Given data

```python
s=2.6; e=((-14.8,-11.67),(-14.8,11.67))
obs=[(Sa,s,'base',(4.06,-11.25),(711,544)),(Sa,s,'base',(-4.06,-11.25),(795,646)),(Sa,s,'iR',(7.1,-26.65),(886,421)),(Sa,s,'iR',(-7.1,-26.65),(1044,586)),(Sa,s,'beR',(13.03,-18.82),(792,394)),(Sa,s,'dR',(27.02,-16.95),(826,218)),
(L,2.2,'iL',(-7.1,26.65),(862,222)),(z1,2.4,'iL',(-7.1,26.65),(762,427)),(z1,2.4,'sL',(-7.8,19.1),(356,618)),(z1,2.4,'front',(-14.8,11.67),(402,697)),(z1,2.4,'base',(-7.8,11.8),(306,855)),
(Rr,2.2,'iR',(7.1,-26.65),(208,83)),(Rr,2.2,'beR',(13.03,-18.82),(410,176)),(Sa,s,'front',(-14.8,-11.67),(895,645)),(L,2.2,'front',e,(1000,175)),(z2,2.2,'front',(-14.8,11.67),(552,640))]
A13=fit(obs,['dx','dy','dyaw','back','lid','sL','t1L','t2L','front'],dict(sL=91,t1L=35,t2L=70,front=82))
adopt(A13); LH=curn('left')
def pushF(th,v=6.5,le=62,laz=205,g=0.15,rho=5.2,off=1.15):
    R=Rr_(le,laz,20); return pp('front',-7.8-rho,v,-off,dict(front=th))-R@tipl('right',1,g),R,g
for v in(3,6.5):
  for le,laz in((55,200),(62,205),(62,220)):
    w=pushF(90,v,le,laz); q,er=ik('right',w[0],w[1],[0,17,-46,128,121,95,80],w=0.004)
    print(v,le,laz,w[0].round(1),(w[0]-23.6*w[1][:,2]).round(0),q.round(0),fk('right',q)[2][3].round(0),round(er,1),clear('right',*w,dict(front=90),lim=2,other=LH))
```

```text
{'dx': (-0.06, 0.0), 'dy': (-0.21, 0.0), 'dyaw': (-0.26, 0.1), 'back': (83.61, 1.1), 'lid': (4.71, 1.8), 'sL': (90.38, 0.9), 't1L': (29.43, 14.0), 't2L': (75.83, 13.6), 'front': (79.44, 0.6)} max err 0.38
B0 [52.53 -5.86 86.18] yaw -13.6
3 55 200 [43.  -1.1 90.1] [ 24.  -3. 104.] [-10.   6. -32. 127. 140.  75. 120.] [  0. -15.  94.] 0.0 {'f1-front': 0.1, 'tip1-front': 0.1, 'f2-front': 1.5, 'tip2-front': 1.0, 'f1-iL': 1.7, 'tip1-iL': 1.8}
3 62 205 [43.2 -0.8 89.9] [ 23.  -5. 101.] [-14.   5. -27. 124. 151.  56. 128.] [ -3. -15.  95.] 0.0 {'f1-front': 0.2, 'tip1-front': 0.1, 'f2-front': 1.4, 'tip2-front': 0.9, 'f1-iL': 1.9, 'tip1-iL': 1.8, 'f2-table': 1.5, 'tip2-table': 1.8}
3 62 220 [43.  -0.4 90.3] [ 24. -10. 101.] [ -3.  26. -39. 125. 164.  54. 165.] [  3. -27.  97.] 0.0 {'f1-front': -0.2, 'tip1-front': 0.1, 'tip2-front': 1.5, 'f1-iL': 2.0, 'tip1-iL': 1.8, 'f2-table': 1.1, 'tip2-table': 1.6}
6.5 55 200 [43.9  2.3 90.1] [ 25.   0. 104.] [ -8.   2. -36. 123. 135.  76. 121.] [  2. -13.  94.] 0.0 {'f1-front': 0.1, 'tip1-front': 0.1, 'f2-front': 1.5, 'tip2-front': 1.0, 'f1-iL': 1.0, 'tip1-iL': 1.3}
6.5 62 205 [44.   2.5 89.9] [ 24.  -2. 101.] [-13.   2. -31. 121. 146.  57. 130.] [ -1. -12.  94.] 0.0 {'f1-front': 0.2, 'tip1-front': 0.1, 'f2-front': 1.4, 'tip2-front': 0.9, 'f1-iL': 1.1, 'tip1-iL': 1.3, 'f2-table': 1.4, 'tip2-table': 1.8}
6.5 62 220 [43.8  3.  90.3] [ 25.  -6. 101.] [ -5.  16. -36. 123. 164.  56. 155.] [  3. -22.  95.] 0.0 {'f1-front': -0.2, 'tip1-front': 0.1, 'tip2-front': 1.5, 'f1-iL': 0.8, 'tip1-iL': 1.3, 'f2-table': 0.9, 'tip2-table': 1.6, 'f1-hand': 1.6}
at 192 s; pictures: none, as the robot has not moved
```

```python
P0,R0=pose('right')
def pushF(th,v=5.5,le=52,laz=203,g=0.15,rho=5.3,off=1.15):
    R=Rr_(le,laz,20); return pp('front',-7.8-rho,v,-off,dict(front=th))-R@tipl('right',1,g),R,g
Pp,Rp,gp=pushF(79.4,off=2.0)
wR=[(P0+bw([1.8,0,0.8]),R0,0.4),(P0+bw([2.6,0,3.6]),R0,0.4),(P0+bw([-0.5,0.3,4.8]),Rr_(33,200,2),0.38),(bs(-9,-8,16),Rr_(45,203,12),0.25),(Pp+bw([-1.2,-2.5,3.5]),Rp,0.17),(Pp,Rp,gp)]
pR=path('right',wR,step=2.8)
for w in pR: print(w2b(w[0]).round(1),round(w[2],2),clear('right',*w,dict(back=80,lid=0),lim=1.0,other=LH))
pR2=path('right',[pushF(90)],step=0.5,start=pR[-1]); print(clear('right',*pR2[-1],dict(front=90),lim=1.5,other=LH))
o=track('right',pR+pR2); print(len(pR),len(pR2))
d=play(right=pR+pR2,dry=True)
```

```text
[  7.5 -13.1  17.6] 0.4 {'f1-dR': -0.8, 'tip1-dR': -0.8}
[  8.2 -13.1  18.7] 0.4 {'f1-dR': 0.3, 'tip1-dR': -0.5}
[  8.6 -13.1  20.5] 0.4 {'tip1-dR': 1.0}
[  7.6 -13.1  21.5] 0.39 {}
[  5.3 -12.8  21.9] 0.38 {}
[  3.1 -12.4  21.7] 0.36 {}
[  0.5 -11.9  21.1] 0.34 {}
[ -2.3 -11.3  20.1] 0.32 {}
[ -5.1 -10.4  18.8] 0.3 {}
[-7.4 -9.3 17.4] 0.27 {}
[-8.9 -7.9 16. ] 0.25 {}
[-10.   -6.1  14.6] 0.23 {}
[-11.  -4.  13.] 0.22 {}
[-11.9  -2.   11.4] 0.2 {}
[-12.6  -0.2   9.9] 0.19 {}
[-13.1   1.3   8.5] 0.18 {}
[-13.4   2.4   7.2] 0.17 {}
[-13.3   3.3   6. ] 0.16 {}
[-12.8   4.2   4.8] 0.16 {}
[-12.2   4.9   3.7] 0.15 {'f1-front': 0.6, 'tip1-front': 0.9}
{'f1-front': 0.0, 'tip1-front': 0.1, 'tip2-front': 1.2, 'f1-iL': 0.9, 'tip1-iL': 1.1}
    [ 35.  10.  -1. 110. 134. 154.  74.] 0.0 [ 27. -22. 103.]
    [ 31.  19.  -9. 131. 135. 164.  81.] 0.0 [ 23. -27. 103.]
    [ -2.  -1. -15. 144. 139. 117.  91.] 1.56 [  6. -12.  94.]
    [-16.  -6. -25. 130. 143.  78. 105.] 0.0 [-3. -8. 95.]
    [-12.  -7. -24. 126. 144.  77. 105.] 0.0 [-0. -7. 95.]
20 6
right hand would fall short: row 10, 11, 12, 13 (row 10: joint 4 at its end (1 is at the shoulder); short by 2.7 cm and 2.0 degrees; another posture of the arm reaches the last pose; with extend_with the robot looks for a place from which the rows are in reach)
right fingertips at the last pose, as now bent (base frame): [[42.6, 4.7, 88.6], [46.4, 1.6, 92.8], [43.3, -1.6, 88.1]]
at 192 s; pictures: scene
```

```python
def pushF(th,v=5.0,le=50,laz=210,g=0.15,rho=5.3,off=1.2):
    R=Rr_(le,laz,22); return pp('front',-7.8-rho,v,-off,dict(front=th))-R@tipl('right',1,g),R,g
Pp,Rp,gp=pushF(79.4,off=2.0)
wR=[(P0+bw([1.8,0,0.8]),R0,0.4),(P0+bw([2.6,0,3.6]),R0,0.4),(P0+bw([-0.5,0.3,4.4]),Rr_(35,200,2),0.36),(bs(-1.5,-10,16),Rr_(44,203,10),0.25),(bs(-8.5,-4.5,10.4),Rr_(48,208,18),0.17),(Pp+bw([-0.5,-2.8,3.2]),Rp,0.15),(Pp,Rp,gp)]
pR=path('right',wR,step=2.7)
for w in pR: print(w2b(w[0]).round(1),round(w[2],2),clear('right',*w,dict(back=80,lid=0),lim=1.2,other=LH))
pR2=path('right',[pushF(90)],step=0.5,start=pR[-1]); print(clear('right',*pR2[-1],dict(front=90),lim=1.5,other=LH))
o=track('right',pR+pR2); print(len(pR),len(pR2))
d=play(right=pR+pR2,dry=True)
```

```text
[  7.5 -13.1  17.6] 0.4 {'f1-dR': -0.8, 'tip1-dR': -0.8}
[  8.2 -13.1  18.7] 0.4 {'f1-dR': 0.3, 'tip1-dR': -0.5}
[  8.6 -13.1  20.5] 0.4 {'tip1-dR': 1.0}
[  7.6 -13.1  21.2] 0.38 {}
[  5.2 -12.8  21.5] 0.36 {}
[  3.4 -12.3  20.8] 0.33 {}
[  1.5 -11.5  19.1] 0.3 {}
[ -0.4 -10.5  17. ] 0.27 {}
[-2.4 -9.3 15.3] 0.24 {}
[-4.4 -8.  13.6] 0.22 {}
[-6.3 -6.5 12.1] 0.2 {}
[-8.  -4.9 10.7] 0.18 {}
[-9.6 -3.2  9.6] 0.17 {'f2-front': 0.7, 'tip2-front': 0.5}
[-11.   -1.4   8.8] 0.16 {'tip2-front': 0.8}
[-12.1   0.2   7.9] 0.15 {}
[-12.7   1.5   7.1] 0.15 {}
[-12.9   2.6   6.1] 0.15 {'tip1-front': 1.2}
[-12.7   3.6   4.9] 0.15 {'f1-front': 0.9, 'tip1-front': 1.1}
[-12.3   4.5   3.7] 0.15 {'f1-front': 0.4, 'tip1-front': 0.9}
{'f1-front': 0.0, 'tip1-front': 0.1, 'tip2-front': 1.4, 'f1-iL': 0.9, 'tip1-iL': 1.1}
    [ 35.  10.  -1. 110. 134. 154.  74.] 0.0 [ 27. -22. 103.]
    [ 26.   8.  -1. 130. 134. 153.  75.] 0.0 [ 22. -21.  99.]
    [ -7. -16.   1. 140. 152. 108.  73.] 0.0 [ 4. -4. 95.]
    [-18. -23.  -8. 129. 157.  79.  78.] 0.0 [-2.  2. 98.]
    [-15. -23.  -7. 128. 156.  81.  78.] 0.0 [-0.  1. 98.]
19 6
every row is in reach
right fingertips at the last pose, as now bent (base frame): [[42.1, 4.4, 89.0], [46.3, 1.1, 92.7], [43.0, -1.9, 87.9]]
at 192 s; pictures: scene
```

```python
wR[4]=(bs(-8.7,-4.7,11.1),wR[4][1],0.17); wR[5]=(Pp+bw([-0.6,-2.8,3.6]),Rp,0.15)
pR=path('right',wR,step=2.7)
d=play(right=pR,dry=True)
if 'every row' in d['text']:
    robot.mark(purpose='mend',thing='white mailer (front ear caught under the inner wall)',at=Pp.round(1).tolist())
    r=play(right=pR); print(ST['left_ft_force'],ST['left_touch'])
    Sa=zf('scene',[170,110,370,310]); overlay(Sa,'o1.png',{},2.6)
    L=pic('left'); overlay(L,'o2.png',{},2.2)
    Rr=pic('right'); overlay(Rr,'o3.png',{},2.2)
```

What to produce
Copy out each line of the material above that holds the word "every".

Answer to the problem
every row is in reach
if 'every row' in d['text']:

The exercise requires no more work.